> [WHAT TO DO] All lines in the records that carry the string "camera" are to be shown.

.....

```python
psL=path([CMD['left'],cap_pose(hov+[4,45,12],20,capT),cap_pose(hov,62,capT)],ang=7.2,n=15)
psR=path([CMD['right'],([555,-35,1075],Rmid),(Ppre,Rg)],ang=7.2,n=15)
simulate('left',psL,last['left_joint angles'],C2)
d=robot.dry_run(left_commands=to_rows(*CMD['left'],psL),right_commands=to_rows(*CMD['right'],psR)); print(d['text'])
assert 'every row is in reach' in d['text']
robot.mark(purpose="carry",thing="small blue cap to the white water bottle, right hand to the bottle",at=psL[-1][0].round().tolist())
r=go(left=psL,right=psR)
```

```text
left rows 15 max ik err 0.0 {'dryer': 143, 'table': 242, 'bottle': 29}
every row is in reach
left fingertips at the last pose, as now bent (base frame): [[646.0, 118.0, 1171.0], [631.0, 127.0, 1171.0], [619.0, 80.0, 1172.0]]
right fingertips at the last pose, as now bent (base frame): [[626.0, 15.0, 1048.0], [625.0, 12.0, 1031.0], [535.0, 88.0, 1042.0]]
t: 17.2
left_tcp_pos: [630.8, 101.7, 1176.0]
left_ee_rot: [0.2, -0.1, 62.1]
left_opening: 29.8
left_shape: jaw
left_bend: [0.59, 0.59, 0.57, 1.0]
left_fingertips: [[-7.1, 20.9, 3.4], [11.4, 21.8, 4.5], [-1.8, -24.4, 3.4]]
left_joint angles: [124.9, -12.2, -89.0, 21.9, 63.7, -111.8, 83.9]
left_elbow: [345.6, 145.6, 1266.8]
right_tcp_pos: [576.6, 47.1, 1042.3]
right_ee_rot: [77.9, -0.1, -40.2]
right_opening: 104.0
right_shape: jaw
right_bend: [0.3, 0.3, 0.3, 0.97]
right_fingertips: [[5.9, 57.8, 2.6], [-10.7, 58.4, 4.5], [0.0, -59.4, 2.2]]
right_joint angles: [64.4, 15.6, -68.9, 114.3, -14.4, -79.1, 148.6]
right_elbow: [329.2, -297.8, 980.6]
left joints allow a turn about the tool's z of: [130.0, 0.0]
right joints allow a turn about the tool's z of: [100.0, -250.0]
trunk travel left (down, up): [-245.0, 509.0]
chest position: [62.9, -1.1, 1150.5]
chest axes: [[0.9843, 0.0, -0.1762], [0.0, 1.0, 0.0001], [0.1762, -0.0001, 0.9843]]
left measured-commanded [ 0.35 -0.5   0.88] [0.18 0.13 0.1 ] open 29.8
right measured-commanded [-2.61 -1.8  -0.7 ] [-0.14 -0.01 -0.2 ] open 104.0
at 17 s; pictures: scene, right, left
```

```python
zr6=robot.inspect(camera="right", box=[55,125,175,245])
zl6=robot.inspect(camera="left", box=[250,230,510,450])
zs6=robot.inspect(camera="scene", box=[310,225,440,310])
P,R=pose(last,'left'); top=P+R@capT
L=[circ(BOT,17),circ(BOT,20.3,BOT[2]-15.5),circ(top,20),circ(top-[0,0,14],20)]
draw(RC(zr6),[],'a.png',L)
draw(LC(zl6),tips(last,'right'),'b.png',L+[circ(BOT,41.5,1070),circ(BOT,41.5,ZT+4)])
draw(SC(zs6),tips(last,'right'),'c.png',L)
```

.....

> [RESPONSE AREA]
zr6=robot.inspect(camera="right", box=[55,125,175,245])
zl6=robot.inspect(camera="left", box=[250,230,510,450])
zs6=robot.inspect(camera="scene", box=[310,225,440,310])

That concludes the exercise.